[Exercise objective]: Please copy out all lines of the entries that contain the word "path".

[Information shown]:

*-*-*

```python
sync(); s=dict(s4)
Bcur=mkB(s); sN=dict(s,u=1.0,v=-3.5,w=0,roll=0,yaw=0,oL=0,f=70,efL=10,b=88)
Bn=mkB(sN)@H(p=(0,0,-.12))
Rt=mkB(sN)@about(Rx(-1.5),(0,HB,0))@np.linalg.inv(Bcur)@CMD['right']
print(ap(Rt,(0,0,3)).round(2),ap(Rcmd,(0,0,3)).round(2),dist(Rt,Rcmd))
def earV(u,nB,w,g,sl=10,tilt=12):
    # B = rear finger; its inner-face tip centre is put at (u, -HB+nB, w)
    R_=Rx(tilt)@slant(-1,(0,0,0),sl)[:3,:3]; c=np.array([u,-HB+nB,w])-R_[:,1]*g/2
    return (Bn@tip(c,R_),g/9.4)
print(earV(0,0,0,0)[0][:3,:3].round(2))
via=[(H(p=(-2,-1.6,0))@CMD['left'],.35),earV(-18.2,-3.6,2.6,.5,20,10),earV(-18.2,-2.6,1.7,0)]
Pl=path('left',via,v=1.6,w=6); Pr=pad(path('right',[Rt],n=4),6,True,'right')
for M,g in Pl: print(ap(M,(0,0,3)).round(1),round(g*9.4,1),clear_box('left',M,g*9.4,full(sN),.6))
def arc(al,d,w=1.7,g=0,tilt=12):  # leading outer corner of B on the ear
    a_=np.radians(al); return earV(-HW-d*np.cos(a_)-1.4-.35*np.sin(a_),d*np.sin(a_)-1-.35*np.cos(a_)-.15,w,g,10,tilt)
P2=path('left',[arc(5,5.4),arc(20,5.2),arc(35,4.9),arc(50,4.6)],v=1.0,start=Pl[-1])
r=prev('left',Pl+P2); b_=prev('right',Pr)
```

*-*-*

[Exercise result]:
Pl=path('left',via,v=1.6,w=6); Pr=pad(path('right',[Rt],n=4),6,True,'right')
P2=path('left',[arc(5,5.4),arc(20,5.2),arc(35,4.9),arc(50,4.6)],v=1.0,start=Pl[-1])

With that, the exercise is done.